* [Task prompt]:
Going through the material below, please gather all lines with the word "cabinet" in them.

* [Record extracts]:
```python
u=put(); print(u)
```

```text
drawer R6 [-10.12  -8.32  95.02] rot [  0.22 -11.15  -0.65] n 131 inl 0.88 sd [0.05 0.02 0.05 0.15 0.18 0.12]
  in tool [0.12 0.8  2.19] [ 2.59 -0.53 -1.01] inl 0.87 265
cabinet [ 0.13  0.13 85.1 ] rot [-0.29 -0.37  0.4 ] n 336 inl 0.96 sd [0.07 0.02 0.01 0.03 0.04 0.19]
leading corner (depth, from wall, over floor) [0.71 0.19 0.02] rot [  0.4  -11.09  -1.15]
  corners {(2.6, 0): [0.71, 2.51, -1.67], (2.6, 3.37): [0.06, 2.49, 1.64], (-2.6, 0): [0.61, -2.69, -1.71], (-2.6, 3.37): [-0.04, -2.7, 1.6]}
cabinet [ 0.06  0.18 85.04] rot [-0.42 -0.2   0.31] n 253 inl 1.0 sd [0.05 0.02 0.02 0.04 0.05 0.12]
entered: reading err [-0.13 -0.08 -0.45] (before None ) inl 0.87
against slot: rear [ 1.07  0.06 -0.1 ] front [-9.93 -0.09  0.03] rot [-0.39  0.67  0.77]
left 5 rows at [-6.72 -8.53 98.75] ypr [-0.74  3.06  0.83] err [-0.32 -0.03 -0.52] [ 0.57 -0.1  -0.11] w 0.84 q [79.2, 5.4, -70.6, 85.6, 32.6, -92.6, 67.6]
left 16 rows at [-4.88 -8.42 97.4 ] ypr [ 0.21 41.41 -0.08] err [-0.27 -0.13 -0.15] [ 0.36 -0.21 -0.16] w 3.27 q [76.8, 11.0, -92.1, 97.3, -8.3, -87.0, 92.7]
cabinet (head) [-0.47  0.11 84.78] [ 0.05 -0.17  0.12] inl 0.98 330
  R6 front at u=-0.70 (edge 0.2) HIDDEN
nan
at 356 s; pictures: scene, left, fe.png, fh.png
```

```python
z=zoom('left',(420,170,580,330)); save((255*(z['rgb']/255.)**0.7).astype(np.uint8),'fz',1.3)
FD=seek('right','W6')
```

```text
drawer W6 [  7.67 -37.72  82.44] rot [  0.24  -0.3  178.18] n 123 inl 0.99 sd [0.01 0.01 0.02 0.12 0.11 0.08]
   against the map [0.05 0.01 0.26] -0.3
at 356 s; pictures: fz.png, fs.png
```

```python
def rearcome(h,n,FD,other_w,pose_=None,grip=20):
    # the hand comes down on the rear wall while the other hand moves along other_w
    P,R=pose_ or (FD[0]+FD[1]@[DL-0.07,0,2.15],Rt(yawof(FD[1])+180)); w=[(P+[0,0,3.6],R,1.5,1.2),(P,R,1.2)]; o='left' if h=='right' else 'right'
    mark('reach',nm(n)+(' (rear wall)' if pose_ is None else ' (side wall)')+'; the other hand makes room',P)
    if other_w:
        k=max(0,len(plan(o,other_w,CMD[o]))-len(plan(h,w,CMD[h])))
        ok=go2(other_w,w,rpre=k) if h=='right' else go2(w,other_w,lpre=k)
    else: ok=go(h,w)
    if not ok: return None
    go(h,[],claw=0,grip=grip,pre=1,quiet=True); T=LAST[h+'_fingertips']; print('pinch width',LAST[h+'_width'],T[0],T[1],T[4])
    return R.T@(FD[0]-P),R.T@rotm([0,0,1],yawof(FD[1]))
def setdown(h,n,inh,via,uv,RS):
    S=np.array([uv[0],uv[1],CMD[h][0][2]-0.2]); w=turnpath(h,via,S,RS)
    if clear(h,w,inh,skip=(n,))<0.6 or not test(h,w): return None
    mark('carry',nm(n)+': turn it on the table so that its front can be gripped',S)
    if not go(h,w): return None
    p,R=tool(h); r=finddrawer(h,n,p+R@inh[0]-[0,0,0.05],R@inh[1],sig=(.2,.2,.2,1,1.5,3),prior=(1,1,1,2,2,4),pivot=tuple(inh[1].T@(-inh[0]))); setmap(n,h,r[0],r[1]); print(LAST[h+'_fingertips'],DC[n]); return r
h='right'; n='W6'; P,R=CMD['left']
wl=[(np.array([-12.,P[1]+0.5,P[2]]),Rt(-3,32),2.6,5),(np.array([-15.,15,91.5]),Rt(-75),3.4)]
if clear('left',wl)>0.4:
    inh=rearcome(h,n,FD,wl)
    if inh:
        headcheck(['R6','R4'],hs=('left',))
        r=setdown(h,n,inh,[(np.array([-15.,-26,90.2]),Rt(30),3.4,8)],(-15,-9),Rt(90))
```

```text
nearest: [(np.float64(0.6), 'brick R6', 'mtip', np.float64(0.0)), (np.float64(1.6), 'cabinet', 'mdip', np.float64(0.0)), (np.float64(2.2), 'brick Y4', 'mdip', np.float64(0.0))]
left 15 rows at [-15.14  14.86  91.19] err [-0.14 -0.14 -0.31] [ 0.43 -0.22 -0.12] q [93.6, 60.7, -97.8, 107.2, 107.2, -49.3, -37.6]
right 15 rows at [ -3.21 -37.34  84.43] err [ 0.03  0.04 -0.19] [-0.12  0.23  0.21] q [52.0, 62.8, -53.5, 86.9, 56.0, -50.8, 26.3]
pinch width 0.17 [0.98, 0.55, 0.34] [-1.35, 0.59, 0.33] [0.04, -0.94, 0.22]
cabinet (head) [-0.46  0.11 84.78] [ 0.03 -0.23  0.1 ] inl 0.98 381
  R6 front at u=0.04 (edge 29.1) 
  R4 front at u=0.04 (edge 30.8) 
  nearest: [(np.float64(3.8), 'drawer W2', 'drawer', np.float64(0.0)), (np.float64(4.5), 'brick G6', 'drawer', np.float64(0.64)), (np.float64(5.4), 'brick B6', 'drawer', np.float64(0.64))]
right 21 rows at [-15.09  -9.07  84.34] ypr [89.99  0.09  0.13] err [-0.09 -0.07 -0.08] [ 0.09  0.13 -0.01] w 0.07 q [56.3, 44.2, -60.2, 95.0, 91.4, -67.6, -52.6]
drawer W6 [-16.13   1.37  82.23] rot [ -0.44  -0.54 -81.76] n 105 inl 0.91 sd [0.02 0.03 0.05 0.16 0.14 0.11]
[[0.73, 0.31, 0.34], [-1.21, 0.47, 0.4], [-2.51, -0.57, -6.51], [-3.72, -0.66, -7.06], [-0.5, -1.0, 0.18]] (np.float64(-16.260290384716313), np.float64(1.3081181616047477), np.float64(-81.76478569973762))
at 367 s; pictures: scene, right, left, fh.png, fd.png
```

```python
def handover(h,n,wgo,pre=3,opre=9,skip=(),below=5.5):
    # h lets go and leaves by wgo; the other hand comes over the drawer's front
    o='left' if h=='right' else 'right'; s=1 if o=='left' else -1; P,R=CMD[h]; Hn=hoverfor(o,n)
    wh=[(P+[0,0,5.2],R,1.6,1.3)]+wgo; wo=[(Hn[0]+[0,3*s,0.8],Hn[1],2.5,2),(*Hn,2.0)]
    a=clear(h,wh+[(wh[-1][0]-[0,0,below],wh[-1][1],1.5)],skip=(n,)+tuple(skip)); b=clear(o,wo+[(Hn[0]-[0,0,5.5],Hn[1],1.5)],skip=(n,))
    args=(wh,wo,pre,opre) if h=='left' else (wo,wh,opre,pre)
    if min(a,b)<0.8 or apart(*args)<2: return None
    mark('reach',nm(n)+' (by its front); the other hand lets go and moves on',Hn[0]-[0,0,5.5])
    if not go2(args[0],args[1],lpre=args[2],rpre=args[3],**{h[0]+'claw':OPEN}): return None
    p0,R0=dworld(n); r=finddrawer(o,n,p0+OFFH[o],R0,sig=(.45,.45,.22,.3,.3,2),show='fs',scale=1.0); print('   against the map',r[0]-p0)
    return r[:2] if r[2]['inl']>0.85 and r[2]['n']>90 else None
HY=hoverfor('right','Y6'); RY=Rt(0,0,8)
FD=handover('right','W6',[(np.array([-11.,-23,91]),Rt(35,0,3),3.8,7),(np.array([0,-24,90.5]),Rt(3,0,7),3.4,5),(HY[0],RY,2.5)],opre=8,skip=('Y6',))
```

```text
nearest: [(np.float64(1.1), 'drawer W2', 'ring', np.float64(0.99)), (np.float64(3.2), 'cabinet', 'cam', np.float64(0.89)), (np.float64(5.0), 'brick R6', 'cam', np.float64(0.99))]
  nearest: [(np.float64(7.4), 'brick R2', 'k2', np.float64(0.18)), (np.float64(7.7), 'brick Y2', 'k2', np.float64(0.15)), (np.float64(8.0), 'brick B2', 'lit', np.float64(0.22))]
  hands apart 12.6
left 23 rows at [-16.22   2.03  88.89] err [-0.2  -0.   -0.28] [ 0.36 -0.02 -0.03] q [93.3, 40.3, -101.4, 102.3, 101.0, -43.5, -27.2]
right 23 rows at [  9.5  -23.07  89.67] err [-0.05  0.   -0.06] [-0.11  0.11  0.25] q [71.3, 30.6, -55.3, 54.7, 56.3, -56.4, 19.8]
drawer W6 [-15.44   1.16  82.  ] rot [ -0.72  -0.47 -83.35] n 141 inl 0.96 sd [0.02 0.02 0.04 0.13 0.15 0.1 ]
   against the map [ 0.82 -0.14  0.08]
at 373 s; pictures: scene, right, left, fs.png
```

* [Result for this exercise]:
cabinet [ 0.13  0.13 85.1 ] rot [-0.29 -0.37  0.4 ] n 336 inl 0.96 sd [0.07 0.02 0.01 0.03 0.04 0.19]
cabinet [ 0.06  0.18 85.04] rot [-0.42 -0.2   0.31] n 253 inl 1.0 sd [0.05 0.02 0.02 0.04 0.05 0.12]
cabinet (head) [-0.47  0.11 84.78] [ 0.05 -0.17  0.12] inl 0.98 330
nearest: [(np.float64(0.6), 'brick R6', 'mtip', np.float64(0.0)), (np.float64(1.6), 'cabinet', 'mdip', np.float64(0.0)), (np.float64(2.2), 'brick Y4', 'mdip', np.float64(0.0))]
cabinet (head) [-0.46  0.11 84.78] [ 0.03 -0.23  0.1 ] inl 0.98 381
nearest: [(np.float64(1.1), 'drawer W2', 'ring', np.float64(0.99)), (np.float64(3.2), 'cabinet', 'cam', np.float64(0.89)), (np.float64(5.0), 'brick R6', 'cam', np.float64(0.99))]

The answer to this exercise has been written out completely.